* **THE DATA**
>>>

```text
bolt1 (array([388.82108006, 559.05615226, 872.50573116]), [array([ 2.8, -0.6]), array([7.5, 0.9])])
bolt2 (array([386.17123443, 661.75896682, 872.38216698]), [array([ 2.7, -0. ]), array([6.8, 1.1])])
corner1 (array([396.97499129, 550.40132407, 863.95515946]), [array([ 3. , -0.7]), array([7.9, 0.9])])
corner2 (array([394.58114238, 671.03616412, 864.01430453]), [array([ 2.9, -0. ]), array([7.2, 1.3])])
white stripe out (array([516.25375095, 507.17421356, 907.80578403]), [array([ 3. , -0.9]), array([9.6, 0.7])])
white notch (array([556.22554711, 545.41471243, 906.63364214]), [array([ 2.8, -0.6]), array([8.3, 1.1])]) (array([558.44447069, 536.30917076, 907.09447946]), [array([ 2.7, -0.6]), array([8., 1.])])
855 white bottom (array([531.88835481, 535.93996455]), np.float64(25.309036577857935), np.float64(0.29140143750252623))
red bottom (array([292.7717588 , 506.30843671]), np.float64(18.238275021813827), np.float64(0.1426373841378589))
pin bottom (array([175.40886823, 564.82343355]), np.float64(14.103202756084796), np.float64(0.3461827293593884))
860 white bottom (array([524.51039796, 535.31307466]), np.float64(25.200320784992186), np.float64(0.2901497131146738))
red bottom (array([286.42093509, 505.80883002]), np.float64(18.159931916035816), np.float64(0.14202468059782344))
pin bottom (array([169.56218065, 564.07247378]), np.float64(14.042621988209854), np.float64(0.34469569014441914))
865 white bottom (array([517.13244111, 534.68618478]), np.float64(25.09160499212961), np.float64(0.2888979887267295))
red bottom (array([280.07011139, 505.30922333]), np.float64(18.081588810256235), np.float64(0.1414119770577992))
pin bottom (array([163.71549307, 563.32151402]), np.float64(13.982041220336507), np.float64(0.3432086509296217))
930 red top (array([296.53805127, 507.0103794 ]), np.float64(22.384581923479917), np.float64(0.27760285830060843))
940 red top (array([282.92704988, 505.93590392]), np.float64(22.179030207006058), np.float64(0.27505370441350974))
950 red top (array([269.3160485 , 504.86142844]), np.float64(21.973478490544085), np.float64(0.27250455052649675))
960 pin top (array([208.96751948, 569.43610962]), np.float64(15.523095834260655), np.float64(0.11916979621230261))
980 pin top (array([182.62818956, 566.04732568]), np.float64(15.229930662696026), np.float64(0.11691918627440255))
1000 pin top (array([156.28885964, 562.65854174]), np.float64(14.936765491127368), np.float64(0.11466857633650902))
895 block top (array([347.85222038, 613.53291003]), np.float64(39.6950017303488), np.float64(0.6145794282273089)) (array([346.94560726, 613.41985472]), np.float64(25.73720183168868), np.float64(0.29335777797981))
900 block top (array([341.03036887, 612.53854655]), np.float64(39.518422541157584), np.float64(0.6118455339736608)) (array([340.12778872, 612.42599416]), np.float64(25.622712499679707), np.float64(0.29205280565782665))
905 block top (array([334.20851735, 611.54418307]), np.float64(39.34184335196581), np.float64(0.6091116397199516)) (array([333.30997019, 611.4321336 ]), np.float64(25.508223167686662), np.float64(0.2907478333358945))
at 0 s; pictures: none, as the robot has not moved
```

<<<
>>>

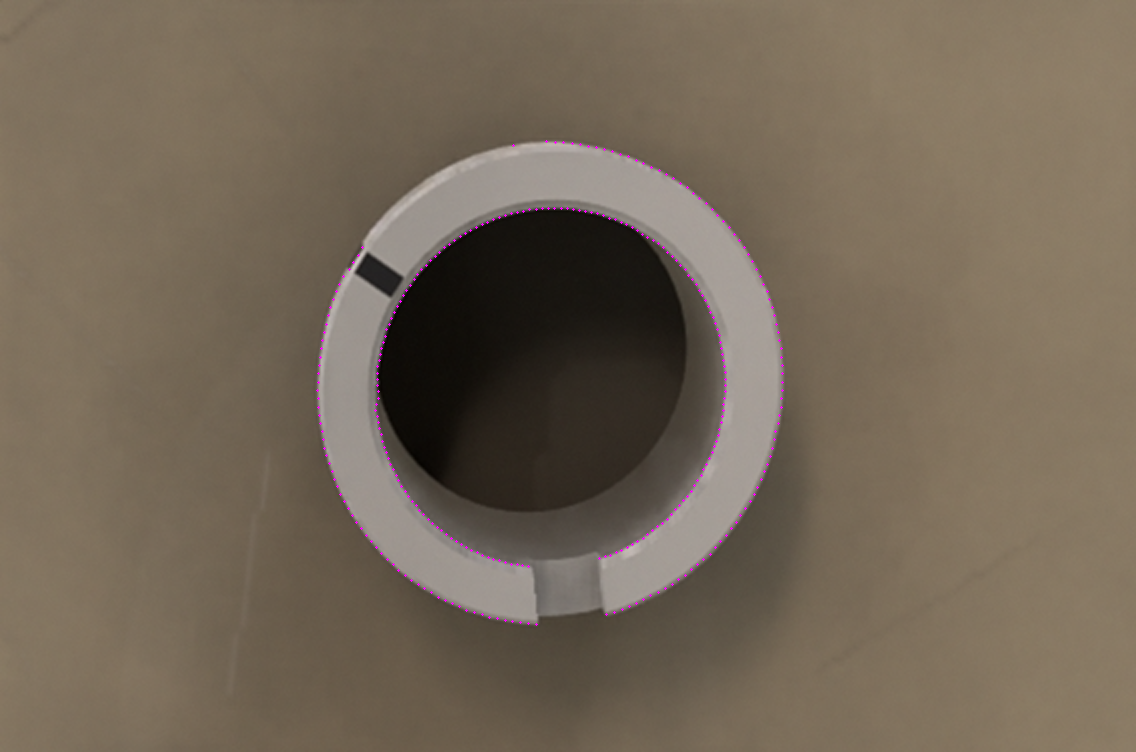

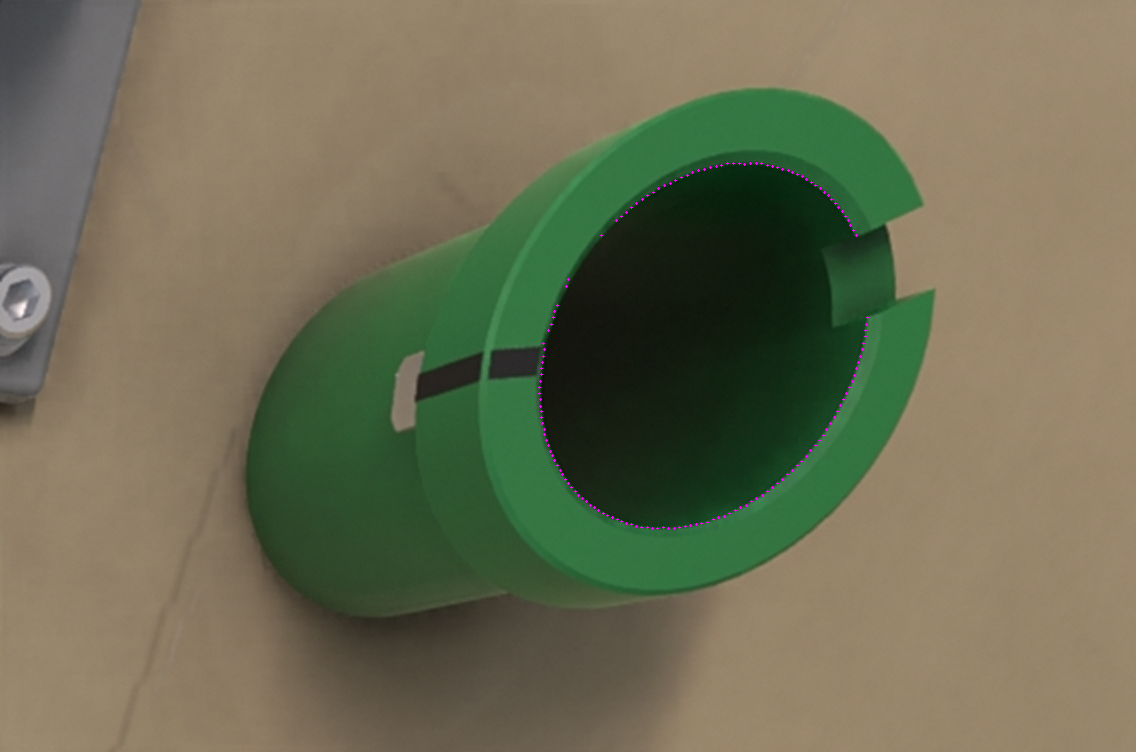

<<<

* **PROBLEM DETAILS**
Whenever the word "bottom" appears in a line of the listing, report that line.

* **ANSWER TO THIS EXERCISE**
855 white bottom (array([531.88835481, 535.93996455]), np.float64(25.309036577857935), np.float64(0.29140143750252623))
red bottom (array([292.7717588 , 506.30843671]), np.float64(18.238275021813827), np.float64(0.1426373841378589))
pin bottom (array([175.40886823, 564.82343355]), np.float64(14.103202756084796), np.float64(0.3461827293593884))
860 white bottom (array([524.51039796, 535.31307466]), np.float64(25.200320784992186), np.float64(0.2901497131146738))
red bottom (array([286.42093509, 505.80883002]), np.float64(18.159931916035816), np.float64(0.14202468059782344))
pin bottom (array([169.56218065, 564.07247378]), np.float64(14.042621988209854), np.float64(0.34469569014441914))
865 white bottom (array([517.13244111, 534.68618478]), np.float64(25.09160499212961), np.float64(0.2888979887267295))
red bottom (array([280.07011139, 505.30922333]), np.float64(18.081588810256235), np.float64(0.1414119770577992))
pin bottom (array([163.71549307, 563.32151402]), np.float64(13.982041220336507), np.float64(0.3432086509296217))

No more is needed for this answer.